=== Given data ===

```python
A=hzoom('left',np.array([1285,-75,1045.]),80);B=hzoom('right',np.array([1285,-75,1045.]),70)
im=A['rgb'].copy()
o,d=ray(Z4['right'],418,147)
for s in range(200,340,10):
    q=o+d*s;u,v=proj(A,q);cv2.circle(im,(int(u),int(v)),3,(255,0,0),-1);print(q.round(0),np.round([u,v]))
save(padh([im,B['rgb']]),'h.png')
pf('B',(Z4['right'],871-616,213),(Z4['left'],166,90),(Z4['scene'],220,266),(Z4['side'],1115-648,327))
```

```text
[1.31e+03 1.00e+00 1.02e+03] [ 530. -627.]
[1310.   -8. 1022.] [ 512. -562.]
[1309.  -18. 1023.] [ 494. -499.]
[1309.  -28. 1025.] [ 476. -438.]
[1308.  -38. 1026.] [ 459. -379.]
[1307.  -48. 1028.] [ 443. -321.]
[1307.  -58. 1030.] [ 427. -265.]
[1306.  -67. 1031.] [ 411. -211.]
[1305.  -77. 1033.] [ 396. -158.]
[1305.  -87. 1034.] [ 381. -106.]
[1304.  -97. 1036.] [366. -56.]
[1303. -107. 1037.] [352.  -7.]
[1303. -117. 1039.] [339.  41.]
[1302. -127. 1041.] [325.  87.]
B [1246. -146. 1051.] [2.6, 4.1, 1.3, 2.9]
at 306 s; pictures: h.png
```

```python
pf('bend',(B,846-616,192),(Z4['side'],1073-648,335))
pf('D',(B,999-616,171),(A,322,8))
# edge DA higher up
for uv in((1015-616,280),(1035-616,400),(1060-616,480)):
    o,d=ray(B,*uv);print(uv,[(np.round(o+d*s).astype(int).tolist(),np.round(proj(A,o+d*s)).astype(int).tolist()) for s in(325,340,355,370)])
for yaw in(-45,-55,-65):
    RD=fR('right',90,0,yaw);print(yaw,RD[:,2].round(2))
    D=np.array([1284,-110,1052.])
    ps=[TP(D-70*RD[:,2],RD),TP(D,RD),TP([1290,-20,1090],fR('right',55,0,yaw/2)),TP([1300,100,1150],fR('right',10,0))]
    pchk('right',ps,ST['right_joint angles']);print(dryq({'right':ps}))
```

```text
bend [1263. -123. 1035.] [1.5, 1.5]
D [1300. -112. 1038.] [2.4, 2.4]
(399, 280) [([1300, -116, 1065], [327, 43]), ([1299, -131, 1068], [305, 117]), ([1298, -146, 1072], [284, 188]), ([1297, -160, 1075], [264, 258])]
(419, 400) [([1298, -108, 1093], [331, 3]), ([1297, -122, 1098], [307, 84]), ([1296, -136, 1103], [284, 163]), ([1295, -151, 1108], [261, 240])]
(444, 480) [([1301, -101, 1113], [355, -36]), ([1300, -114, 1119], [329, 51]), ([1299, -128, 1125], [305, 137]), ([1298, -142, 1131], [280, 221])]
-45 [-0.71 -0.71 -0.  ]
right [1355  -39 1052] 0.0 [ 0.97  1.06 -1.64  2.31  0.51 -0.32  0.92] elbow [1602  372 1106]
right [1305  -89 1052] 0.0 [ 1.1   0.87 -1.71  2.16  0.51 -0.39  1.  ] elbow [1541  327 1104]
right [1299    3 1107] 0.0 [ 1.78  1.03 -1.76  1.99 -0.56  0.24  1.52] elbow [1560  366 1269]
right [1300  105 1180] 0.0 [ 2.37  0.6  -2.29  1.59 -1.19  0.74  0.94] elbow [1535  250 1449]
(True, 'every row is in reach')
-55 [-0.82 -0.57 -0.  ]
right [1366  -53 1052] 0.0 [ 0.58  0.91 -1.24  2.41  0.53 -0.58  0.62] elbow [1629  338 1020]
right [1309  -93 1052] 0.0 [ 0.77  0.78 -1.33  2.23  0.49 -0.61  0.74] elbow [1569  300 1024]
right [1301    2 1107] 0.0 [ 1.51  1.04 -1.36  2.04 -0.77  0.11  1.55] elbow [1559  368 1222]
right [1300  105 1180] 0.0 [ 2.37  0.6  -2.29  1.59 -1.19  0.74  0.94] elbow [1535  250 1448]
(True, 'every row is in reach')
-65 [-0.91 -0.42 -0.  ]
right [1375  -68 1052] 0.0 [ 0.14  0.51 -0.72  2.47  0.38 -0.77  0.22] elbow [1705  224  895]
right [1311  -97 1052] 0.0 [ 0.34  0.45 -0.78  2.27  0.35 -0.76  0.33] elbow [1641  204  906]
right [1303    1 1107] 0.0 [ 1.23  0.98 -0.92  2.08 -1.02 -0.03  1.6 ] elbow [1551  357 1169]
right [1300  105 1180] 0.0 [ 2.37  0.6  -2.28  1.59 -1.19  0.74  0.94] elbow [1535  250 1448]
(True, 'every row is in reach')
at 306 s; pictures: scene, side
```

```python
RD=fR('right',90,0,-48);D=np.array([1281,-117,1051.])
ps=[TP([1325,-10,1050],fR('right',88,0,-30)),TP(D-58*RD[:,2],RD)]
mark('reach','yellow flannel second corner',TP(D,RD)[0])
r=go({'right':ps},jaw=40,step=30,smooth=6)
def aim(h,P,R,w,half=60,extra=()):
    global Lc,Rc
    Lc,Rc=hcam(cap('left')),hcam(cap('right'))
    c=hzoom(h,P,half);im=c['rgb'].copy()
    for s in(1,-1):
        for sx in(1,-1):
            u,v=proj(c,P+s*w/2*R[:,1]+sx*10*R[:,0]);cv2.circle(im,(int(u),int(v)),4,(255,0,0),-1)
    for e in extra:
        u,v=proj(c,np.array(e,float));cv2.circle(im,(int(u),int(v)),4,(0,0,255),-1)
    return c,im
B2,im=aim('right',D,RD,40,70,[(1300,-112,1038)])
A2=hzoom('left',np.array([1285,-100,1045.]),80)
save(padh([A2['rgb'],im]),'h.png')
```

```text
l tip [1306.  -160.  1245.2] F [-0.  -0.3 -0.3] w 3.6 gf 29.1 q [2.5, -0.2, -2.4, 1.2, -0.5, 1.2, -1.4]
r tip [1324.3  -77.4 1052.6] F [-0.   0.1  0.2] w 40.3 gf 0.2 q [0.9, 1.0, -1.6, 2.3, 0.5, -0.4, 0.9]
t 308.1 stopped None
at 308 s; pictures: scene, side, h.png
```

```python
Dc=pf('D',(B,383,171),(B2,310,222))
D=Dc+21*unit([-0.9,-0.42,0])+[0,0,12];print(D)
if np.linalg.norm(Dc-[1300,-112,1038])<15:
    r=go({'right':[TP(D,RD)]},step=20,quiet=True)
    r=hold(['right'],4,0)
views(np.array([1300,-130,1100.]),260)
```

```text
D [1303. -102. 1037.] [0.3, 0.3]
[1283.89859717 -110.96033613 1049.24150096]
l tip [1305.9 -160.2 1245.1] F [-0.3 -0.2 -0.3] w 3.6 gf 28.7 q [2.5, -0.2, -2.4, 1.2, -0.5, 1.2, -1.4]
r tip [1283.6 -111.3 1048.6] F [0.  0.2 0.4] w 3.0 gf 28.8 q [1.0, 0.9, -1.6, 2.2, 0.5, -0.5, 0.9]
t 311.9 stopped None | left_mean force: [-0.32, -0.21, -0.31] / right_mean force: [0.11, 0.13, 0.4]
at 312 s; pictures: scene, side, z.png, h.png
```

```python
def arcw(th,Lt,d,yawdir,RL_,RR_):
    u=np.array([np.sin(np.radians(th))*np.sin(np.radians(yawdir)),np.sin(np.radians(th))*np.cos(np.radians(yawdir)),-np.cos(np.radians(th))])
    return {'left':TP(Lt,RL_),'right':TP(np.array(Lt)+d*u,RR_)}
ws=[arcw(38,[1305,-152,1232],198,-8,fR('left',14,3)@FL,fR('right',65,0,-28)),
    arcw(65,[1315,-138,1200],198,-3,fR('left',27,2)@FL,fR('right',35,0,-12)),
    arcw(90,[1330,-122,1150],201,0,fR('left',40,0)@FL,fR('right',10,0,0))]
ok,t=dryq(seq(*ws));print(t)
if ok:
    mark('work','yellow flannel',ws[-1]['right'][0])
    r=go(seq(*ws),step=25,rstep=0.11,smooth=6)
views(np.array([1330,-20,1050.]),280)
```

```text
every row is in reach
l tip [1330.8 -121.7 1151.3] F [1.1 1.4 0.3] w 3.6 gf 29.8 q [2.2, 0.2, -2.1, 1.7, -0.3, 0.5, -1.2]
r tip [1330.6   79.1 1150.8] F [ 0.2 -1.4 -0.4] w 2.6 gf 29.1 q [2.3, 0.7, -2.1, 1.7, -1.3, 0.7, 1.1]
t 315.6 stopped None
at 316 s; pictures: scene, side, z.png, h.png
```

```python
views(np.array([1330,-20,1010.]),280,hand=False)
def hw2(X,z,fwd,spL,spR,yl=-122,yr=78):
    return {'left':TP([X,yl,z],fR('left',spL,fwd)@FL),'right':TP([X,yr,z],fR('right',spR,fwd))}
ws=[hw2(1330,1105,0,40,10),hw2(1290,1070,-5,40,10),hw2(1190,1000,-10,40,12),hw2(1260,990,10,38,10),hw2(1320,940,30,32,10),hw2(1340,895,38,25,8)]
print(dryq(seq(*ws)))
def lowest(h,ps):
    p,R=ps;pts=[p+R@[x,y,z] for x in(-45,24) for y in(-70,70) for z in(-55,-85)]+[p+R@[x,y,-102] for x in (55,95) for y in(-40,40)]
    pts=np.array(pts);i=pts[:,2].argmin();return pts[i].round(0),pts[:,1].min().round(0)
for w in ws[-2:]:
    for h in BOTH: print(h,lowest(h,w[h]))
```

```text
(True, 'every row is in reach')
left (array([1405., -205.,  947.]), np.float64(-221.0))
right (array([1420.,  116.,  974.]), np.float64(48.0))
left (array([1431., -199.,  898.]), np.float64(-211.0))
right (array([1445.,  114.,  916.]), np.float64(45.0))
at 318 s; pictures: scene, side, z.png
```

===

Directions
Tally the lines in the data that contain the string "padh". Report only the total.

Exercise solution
2